(א) וְאֵ֙לֶּה֙ הַמִּשְׁפָּטִ֔ים אֲשֶׁ֥ר תָּשִׂ֖ים לִפְנֵיהֶֽם׃
(1) These are the rules that you shall set before them:
(א) ואלה המשפטים. כָּל מָקוֹם שֶׁנֶּאֱמַר "אֵלֶּה" פָּסַל אֶת הָרִאשׁוֹנִים, "וְאֵלֶּה" מוֹסִיף עַל הָרִאשׁוֹנִים, מָה הָרִאשׁוֹנִים מִסִּינַי, אַף אֵלּוּ מִסִּינַי; וְלָמָּה נִסְמְכָה פָּרָשַׁת דִּינִין לְפָרָשַׁת מִזְבֵּחַ? לוֹמַר לְךָ, שֶׁתָּשִׂים סַנְהֶדְרִין אֵצֶל הַמִּקְדָּשׁ (מכילתא):
(1) ואלה המשפטים NOW THESE ARE THE JUDGMENTS — Wherever אלה, “these are”, is used it cuts off (פוסל) the preceding section from that which it introduces; where, however, ואלה “and these” is used it adds something to the former subject (i. e. forms a continuation of it). So also here: “And these are the judgments (i. e. these, also)”: What is the case with the former commandments (the עשרת הדברות)? They were given at Sinai! So these, too, were given at Sinai! (Mekhilta d'Rabbi Yishmael 21:1:1; Shemot Rabbah 30:3; cf. also Midrash Tanchuma, Mishpatim 3) If this be so, why is this section dealing with the “civil laws” placed immediately after that commanding the making of the altar? To tell you that you should seat (i. e. provide quarters for) the Sanhedrin in the vicinity of the Temple.

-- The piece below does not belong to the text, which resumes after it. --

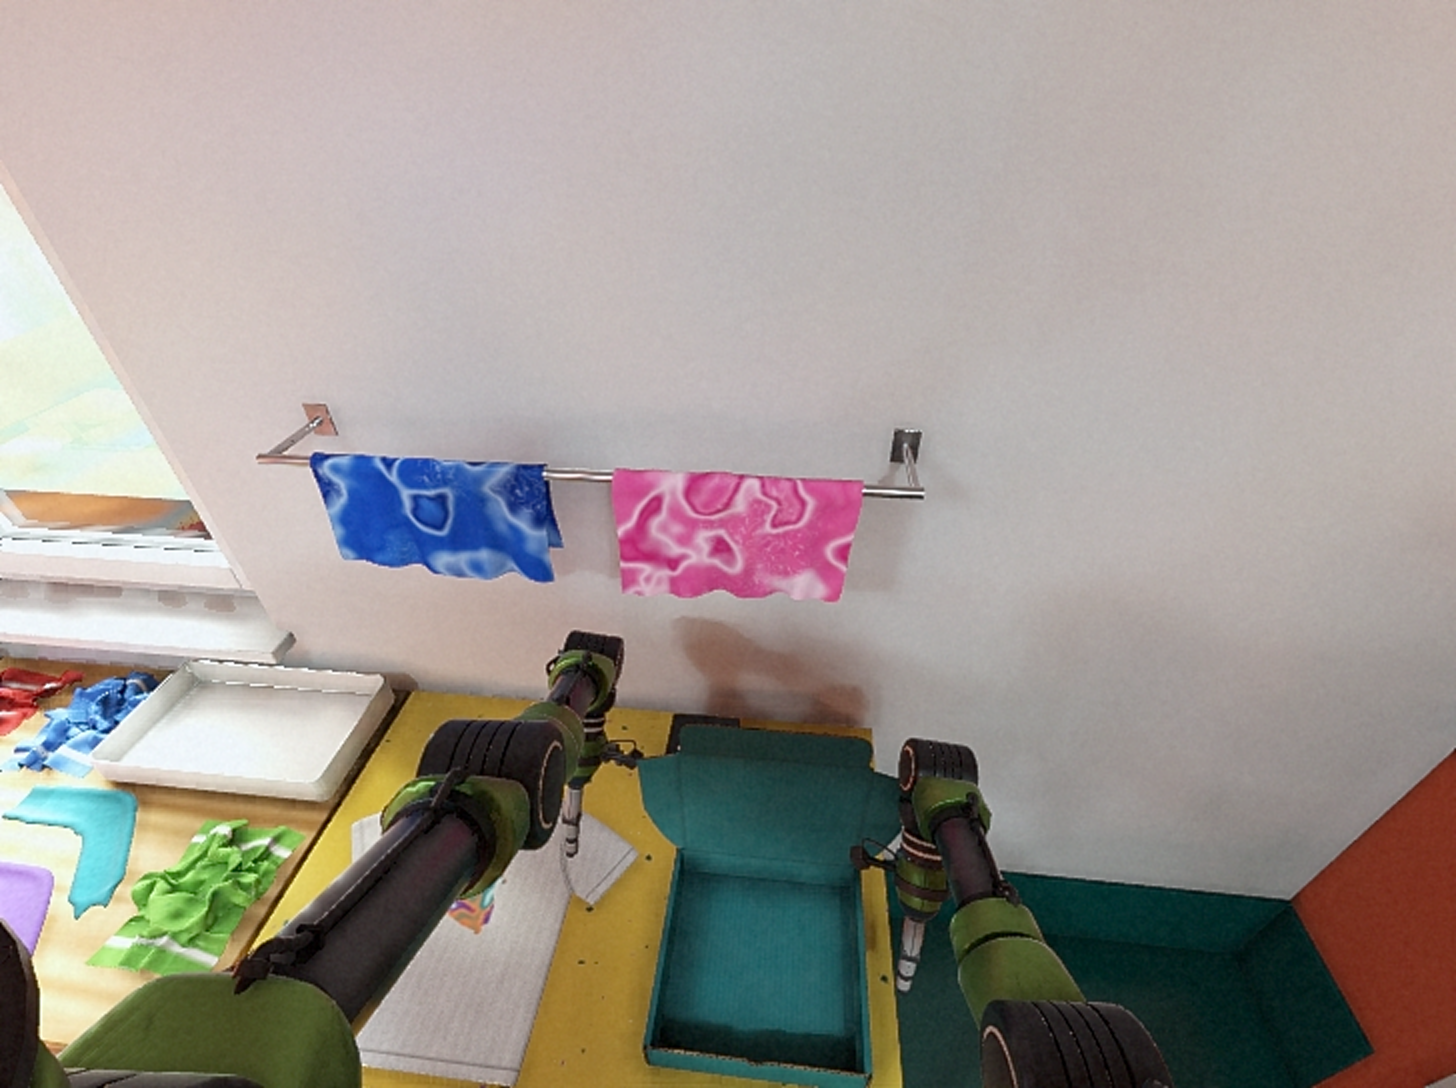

“Many people think of Judaism as the religion of cold, harsh laws, to be contrasted with Christianity, the religion of love and brotherhood. This is an unfair characterization of both Judaism and Jewish law. Laws are at the heart of Judaism, but a large part of Jewish law is about love and brotherhood, the relationship between man and his neighbors. Jewish law commands us to eat only kosher food, not to do forbidden work on shabbat, and not to wear wool woven with linen; but it also commands us to love all Jews (and converts in particular), to give aid to the poor and needy, and to do no wrong to anyone in speech or in business. In fact, acts of love and kindness are so much a part of Jewish law that the word "mitzvah" (literally, "commandment") is commonly used to mean any good deed...”
excerpted from:
“Love and Brotherhood“, Mechon-Mamre.org
excerpted from:
“Love and Brotherhood“, Mechon-Mamre.org
Two Questions: 1. Why are there so many Laws? There are so many cultures with spiritual practices that are much simpler without so many moving parts as Judaism, why do we need so many details? 2. Some of the laws seem too mundane to bother G-d? Why would G-d care if I start Shabbat at 5:01 on a particular Friday evening? YK
My wife and I once (November, 2004) spent a week at Pransky and Associates in La Conner, Washington. It was a very impactful experience for both of us as we were mentored in the Three Principles which are at there core of their model for healthy living. My mentor spent several hours a day with me during that week and at one point when we were at the mindful state that was the goal of our session he asked me: Now that you see the world from this place and it is clear that when you are experiencing life grounded in this way you are your best self and have access to infinite wisdom why would you need anything more (the rules and laws of Judaism)? He wasn’t proselytizing, he was genuinely curious. My response in the moment and from that place of awareness was that if I was only concerned about my own personal wellbeing and awakening spiritual awareness I saw his point, but I am part of a community and my fulfillment is only realized within that community. You can’t work together for a greater good without rules. Villages, cities, and Condo Boards all understand that a wise set of rules is essential for successful living in community. YK
“John C. REILLY: ...The brilliant thing about their work - when you watch it, it seems so nonchalant. It seems like they're doing it for the first time. And you know that some of these routines, like the double door routine you mentioned in our movie where we keep missing each other, going out one door, coming out - it was two, like - a waiting room in a railway station is the way we did it on stage.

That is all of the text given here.